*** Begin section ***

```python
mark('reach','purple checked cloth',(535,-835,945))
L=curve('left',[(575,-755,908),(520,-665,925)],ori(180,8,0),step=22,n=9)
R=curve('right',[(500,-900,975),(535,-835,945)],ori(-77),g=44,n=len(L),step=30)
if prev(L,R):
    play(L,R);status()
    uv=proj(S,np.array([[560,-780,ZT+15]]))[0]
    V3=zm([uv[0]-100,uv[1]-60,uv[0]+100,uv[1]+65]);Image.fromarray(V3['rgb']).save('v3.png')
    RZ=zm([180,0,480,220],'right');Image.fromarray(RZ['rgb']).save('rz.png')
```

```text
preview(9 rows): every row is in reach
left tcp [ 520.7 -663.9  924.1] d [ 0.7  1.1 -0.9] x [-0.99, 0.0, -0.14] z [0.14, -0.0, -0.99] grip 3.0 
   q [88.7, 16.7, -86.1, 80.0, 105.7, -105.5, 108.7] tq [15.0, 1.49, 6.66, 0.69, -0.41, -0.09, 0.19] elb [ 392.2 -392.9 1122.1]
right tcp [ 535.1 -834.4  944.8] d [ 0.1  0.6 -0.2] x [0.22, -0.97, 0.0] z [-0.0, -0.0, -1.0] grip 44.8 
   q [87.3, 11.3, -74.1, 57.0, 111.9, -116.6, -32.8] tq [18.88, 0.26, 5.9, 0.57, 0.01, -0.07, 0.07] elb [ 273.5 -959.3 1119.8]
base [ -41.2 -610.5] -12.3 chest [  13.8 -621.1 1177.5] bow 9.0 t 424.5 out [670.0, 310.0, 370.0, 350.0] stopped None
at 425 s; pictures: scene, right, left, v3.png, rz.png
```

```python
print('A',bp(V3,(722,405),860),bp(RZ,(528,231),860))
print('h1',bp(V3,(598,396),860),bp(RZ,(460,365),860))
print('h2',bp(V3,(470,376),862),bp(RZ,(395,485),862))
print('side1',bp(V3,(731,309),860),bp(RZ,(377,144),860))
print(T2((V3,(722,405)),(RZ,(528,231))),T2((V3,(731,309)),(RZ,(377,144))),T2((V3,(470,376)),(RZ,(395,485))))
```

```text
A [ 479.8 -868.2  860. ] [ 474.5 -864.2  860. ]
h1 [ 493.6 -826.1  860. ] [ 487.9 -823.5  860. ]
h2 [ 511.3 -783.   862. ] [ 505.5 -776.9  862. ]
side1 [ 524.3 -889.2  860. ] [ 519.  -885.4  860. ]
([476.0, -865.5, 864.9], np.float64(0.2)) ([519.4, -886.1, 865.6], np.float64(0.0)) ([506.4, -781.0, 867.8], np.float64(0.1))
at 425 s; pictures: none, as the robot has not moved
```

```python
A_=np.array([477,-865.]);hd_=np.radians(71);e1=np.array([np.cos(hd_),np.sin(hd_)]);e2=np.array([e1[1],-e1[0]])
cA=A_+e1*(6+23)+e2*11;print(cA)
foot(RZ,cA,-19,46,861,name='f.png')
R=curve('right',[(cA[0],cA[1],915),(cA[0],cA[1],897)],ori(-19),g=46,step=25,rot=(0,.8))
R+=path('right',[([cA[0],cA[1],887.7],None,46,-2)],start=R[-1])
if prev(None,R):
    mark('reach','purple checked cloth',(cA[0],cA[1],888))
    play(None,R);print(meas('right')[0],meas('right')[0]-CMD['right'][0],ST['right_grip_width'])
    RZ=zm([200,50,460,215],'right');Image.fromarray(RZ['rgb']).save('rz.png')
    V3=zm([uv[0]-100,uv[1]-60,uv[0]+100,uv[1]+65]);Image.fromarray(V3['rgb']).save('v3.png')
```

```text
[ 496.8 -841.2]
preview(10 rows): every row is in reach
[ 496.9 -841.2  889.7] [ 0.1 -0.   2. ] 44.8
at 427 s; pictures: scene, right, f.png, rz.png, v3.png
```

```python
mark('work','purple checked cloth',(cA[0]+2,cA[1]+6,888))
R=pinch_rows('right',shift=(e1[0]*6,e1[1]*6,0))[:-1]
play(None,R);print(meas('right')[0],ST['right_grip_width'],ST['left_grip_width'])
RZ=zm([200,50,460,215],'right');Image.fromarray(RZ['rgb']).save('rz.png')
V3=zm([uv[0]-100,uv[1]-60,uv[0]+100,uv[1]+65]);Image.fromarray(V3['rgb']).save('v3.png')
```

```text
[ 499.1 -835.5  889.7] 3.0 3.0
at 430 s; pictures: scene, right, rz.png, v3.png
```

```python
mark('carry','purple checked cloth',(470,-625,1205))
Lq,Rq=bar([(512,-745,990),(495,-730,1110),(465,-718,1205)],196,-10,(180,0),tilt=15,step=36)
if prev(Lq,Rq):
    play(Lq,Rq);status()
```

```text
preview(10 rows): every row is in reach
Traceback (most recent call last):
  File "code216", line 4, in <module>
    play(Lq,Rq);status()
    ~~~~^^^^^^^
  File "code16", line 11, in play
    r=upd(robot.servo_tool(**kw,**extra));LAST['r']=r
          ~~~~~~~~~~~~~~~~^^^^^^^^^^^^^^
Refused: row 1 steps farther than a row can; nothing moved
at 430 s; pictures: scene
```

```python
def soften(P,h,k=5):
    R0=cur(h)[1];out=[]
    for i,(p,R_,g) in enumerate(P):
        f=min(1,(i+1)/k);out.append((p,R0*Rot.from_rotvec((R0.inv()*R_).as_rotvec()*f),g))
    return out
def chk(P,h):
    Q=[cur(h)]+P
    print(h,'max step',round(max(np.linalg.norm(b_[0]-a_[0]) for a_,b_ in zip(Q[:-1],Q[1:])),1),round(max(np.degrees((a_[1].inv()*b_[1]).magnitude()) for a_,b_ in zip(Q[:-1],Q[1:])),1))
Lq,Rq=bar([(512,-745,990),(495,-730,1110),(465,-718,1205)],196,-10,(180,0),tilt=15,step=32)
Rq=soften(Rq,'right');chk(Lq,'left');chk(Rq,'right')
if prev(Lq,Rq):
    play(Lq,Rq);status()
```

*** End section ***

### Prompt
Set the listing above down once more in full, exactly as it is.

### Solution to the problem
```python
mark('reach','purple checked cloth',(535,-835,945))
L=curve('left',[(575,-755,908),(520,-665,925)],ori(180,8,0),step=22,n=9)
R=curve('right',[(500,-900,975),(535,-835,945)],ori(-77),g=44,n=len(L),step=30)
if prev(L,R):
    play(L,R);status()
    uv=proj(S,np.array([[560,-780,ZT+15]]))[0]
    V3=zm([uv[0]-100,uv[1]-60,uv[0]+100,uv[1]+65]);Image.fromarray(V3['rgb']).save('v3.png')
    RZ=zm([180,0,480,220],'right');Image.fromarray(RZ['rgb']).save('rz.png')
```

```text
preview(9 rows): every row is in reach
left tcp [ 520.7 -663.9  924.1] d [ 0.7  1.1 -0.9] x [-0.99, 0.0, -0.14] z [0.14, -0.0, -0.99] grip 3.0 
   q [88.7, 16.7, -86.1, 80.0, 105.7, -105.5, 108.7] tq [15.0, 1.49, 6.66, 0.69, -0.41, -0.09, 0.19] elb [ 392.2 -392.9 1122.1]
right tcp [ 535.1 -834.4  944.8] d [ 0.1  0.6 -0.2] x [0.22, -0.97, 0.0] z [-0.0, -0.0, -1.0] grip 44.8 
   q [87.3, 11.3, -74.1, 57.0, 111.9, -116.6, -32.8] tq [18.88, 0.26, 5.9, 0.57, 0.01, -0.07, 0.07] elb [ 273.5 -959.3 1119.8]
base [ -41.2 -610.5] -12.3 chest [  13.8 -621.1 1177.5] bow 9.0 t 424.5 out [670.0, 310.0, 370.0, 350.0] stopped None
at 425 s; pictures: scene, right, left, v3.png, rz.png
```

```python
print('A',bp(V3,(722,405),860),bp(RZ,(528,231),860))
print('h1',bp(V3,(598,396),860),bp(RZ,(460,365),860))
print('h2',bp(V3,(470,376),862),bp(RZ,(395,485),862))
print('side1',bp(V3,(731,309),860),bp(RZ,(377,144),860))
print(T2((V3,(722,405)),(RZ,(528,231))),T2((V3,(731,309)),(RZ,(377,144))),T2((V3,(470,376)),(RZ,(395,485))))
```

```text
A [ 479.8 -868.2  860. ] [ 474.5 -864.2  860. ]
h1 [ 493.6 -826.1  860. ] [ 487.9 -823.5  860. ]
h2 [ 511.3 -783.   862. ] [ 505.5 -776.9  862. ]
side1 [ 524.3 -889.2  860. ] [ 519.  -885.4  860. ]
([476.0, -865.5, 864.9], np.float64(0.2)) ([519.4, -886.1, 865.6], np.float64(0.0)) ([506.4, -781.0, 867.8], np.float64(0.1))
at 425 s; pictures: none, as the robot has not moved
```

```python
A_=np.array([477,-865.]);hd_=np.radians(71);e1=np.array([np.cos(hd_),np.sin(hd_)]);e2=np.array([e1[1],-e1[0]])
cA=A_+e1*(6+23)+e2*11;print(cA)
foot(RZ,cA,-19,46,861,name='f.png')
R=curve('right',[(cA[0],cA[1],915),(cA[0],cA[1],897)],ori(-19),g=46,step=25,rot=(0,.8))
R+=path('right',[([cA[0],cA[1],887.7],None,46,-2)],start=R[-1])
if prev(None,R):
    mark('reach','purple checked cloth',(cA[0],cA[1],888))
    play(None,R);print(meas('right')[0],meas('right')[0]-CMD['right'][0],ST['right_grip_width'])
    RZ=zm([200,50,460,215],'right');Image.fromarray(RZ['rgb']).save('rz.png')
    V3=zm([uv[0]-100,uv[1]-60,uv[0]+100,uv[1]+65]);Image.fromarray(V3['rgb']).save('v3.png')
```

```text
[ 496.8 -841.2]
preview(10 rows): every row is in reach
[ 496.9 -841.2  889.7] [ 0.1 -0.   2. ] 44.8
at 427 s; pictures: scene, right, f.png, rz.png, v3.png
```

```python
mark('work','purple checked cloth',(cA[0]+2,cA[1]+6,888))
R=pinch_rows('right',shift=(e1[0]*6,e1[1]*6,0))[:-1]
play(None,R);print(meas('right')[0],ST['right_grip_width'],ST['left_grip_width'])
RZ=zm([200,50,460,215],'right');Image.fromarray(RZ['rgb']).save('rz.png')
V3=zm([uv[0]-100,uv[1]-60,uv[0]+100,uv[1]+65]);Image.fromarray(V3['rgb']).save('v3.png')
```

```text
[ 499.1 -835.5  889.7] 3.0 3.0
at 430 s; pictures: scene, right, rz.png, v3.png
```

```python
mark('carry','purple checked cloth',(470,-625,1205))
Lq,Rq=bar([(512,-745,990),(495,-730,1110),(465,-718,1205)],196,-10,(180,0),tilt=15,step=36)
if prev(Lq,Rq):
    play(Lq,Rq);status()
```

```text
preview(10 rows): every row is in reach
Traceback (most recent call last):
  File "code216", line 4, in <module>
    play(Lq,Rq);status()
    ~~~~^^^^^^^
  File "code16", line 11, in play
    r=upd(robot.servo_tool(**kw,**extra));LAST['r']=r
          ~~~~~~~~~~~~~~~~^^^^^^^^^^^^^^
Refused: row 1 steps farther than a row can; nothing moved
at 430 s; pictures: scene
```

```python
def soften(P,h,k=5):
    R0=cur(h)[1];out=[]
    for i,(p,R_,g) in enumerate(P):
        f=min(1,(i+1)/k);out.append((p,R0*Rot.from_rotvec((R0.inv()*R_).as_rotvec()*f),g))
    return out
def chk(P,h):
    Q=[cur(h)]+P
    print(h,'max step',round(max(np.linalg.norm(b_[0]-a_[0]) for a_,b_ in zip(Q[:-1],Q[1:])),1),round(max(np.degrees((a_[1].inv()*b_[1]).magnitude()) for a_,b_ in zip(Q[:-1],Q[1:])),1))
Lq,Rq=bar([(512,-745,990),(495,-730,1110),(465,-718,1205)],196,-10,(180,0),tilt=15,step=32)
Rq=soften(Rq,'right');chk(Lq,'left');chk(Rq,'right')
if prev(Lq,Rq):
    play(Lq,Rq);status()
```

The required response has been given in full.